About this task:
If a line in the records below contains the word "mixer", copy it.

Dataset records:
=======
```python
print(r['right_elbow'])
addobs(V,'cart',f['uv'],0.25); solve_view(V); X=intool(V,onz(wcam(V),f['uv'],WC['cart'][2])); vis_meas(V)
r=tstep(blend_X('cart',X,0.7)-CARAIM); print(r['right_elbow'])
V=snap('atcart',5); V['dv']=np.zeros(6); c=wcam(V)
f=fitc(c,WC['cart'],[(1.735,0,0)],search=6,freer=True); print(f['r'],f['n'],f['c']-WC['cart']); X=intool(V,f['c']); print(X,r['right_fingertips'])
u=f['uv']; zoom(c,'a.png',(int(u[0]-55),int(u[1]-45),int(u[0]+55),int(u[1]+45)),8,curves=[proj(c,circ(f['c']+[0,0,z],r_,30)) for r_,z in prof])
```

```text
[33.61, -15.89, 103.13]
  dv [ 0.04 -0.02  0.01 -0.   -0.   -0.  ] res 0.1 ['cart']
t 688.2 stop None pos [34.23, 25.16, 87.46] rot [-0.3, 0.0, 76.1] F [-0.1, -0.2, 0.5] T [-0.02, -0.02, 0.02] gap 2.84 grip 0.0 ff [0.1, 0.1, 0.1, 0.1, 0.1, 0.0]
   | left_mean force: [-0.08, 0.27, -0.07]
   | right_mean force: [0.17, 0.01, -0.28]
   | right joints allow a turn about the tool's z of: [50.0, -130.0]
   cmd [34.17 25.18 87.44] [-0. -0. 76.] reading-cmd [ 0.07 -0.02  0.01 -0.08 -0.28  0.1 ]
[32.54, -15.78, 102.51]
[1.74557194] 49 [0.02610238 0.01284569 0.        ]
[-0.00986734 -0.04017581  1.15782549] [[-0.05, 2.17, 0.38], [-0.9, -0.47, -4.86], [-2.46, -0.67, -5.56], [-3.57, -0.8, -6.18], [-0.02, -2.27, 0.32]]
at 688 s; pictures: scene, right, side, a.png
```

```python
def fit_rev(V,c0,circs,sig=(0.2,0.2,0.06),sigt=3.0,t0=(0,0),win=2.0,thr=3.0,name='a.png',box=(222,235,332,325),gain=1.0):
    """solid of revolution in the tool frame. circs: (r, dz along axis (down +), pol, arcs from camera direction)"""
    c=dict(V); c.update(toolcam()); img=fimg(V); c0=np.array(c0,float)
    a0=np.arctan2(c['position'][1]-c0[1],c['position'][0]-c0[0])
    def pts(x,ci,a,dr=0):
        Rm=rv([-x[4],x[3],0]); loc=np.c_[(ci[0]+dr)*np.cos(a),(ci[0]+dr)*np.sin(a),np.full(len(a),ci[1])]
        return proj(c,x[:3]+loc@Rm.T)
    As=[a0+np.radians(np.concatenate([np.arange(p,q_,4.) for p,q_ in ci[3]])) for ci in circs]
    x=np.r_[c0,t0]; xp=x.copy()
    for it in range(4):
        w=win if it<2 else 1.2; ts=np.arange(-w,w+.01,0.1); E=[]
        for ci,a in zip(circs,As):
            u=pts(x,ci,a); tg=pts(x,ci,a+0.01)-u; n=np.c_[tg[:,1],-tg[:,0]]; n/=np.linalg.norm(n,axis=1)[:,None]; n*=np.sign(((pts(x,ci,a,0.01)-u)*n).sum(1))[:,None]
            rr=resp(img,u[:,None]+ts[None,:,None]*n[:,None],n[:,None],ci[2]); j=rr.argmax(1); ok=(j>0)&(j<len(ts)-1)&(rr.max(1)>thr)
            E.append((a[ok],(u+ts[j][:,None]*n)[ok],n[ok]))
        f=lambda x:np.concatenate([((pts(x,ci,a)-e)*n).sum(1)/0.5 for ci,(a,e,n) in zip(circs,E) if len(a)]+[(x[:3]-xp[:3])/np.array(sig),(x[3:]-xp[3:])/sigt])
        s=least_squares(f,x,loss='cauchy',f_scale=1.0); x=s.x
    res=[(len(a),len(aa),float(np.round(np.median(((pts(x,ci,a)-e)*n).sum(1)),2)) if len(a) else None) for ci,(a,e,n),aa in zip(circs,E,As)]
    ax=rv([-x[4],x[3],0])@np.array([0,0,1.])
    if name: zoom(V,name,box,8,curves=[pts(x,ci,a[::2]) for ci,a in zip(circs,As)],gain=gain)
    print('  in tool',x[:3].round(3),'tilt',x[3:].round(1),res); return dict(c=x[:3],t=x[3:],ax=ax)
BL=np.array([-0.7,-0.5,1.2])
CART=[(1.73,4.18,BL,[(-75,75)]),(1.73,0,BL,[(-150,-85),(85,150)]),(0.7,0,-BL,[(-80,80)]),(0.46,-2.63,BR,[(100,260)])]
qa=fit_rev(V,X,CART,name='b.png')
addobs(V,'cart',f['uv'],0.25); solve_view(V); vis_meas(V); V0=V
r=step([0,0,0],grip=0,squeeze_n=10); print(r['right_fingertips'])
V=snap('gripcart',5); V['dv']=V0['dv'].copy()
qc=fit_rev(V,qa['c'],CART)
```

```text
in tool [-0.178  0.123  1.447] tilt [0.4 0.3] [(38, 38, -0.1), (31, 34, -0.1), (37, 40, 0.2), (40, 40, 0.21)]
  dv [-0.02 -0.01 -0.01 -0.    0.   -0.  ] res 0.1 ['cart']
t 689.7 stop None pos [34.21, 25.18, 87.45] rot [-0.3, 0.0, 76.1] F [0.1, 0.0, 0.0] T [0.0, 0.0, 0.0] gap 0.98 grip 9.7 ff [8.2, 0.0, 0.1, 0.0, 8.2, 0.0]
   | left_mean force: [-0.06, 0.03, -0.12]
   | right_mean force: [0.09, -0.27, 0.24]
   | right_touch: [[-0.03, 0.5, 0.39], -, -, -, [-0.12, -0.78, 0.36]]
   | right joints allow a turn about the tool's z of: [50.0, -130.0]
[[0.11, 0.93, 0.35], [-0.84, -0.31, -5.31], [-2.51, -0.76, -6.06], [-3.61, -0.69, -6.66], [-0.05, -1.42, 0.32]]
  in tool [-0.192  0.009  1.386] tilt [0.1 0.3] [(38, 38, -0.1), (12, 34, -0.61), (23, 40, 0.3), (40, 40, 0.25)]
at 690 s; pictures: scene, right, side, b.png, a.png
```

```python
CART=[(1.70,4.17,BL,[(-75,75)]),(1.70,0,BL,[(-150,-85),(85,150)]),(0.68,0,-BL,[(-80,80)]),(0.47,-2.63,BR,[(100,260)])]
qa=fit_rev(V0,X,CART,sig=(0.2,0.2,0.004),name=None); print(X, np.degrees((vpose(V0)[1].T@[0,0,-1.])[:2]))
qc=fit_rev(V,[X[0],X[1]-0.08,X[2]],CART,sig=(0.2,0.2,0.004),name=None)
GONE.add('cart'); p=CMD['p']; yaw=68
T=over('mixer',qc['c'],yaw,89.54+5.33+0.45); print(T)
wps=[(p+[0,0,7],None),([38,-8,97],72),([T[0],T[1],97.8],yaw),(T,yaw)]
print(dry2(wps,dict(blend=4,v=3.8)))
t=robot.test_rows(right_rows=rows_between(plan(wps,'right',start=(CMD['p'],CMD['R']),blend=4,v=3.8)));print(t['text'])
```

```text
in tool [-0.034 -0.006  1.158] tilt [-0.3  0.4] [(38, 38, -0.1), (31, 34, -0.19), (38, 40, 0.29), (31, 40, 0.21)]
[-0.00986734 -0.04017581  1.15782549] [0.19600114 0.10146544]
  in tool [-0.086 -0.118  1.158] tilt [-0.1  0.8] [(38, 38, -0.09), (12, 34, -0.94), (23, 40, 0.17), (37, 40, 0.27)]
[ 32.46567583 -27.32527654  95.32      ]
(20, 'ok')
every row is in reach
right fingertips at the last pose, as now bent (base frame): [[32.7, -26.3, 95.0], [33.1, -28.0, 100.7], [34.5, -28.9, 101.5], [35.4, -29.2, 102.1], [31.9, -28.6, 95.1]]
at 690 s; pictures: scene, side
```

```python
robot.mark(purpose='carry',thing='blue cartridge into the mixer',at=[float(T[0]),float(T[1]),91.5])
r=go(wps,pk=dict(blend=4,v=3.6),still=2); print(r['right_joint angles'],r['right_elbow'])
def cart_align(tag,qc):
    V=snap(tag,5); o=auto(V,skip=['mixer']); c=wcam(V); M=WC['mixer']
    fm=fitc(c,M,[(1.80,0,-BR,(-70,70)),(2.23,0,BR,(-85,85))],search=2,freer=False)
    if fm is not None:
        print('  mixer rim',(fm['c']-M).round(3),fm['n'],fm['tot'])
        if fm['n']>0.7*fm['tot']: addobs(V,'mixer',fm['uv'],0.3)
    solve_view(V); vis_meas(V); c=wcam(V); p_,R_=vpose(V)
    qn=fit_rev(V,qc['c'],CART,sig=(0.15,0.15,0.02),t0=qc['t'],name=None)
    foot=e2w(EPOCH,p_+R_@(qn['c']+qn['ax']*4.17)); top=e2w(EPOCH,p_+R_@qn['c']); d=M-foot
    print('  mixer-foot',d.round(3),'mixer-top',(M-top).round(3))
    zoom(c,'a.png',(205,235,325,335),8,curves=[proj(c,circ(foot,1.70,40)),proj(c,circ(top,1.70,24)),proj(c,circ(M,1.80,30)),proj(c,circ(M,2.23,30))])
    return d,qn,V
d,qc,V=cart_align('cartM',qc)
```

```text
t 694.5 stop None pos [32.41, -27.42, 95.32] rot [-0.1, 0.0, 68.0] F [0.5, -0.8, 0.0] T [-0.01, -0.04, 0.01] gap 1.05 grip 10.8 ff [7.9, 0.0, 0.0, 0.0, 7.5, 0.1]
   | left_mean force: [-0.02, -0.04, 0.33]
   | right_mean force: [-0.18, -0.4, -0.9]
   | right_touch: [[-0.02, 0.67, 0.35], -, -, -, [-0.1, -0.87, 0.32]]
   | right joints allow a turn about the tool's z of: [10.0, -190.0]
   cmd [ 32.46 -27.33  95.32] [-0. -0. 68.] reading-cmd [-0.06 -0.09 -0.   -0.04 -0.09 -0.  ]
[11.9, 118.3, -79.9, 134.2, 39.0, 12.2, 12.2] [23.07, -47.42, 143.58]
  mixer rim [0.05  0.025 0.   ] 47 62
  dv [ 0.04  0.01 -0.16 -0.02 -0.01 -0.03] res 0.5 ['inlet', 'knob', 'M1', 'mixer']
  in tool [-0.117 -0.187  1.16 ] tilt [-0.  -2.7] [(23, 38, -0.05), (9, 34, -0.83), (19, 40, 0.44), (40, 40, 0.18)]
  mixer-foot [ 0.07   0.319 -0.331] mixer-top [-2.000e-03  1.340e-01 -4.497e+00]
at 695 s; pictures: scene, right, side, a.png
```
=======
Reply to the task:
T=over('mixer',qc['c'],yaw,89.54+5.33+0.45); print(T)
robot.mark(purpose='carry',thing='blue cartridge into the mixer',at=[float(T[0]),float(T[1]),91.5])
    V=snap(tag,5); o=auto(V,skip=['mixer']); c=wcam(V); M=WC['mixer']
        print('  mixer rim',(fm['c']-M).round(3),fm['n'],fm['tot'])
        if fm['n']>0.7*fm['tot']: addobs(V,'mixer',fm['uv'],0.3)
    print('  mixer-foot',d.round(3),'mixer-top',(M-top).round(3))
  mixer rim [0.05  0.025 0.   ] 47 62
  dv [ 0.04  0.01 -0.16 -0.02 -0.01 -0.03] res 0.5 ['inlet', 'knob', 'M1', 'mixer']
  mixer-foot [ 0.07   0.319 -0.331] mixer-top [-2.000e-03  1.340e-01 -4.497e+00]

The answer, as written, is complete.